The audit should include a look at control weaknesses in the organization, how accurate the reports are, and how complete the review is. It should also involve “fraud brainstorming,”a process to imagine how or where the charity could be exploited.
One of the things Sheehan wants nonprofits to ask in their fraud brainstorming is: What has happened to similar organizations in our field?
“So, for example, [with the Metropolitan Council on Jewish Poverty], what they were doing was paying kickbacks to the company that writes their insurance,”Sheehan said.
And while auditors are required to engage in this kind of brainstorming, one might ask: Is there a place to find that kind of information?
"That's a very good point,”Sheehan admits. “Right now, there isn't."
Sheehan hopes charity auditors will start working on it. “It's a developing area in the field,”he said. “And I think it could use a push."
But even audits are not the best way to expose fraud—whistleblowers are, according to the National Council of Nonprofits. In their 2014 report, the Association of Certified Fraud Examiners found that over 40% of all fraud is discovered as a result of a tip
“Whistleblowers typically call people internally first,”Sheehan said. “And then they call us.”Well-run charities will stay on top of any such complaints and respond to them, as required.

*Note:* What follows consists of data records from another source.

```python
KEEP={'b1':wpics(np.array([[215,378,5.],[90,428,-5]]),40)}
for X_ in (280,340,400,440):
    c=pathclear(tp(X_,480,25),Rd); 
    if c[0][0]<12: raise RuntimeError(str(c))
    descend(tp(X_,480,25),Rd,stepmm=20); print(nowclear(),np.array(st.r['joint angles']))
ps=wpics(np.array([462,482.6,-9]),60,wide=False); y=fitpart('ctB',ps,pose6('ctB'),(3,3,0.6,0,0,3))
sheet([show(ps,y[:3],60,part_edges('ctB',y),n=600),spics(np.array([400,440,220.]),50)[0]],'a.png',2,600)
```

On a more technical note, Sheehan encourages charities to keep tabs on the regulations governing charities. A series of changes took affect in the last year. He highlighted two in particular that nonprofits should be read up on: the related party transaction requirements and the whistleblower guidance.
Additionally, Sheehan recommended new nonprofits contact the Lawyers Alliance. The organization provides low-cost services to help a new organization set up effective policies and controls from the start.
But for those daunted by the challenges of running a fraud-free nonprofit, Sheehan offered some advice.
“You don't always have to start your own nonprofit,”he said. “There are a lot of good ones."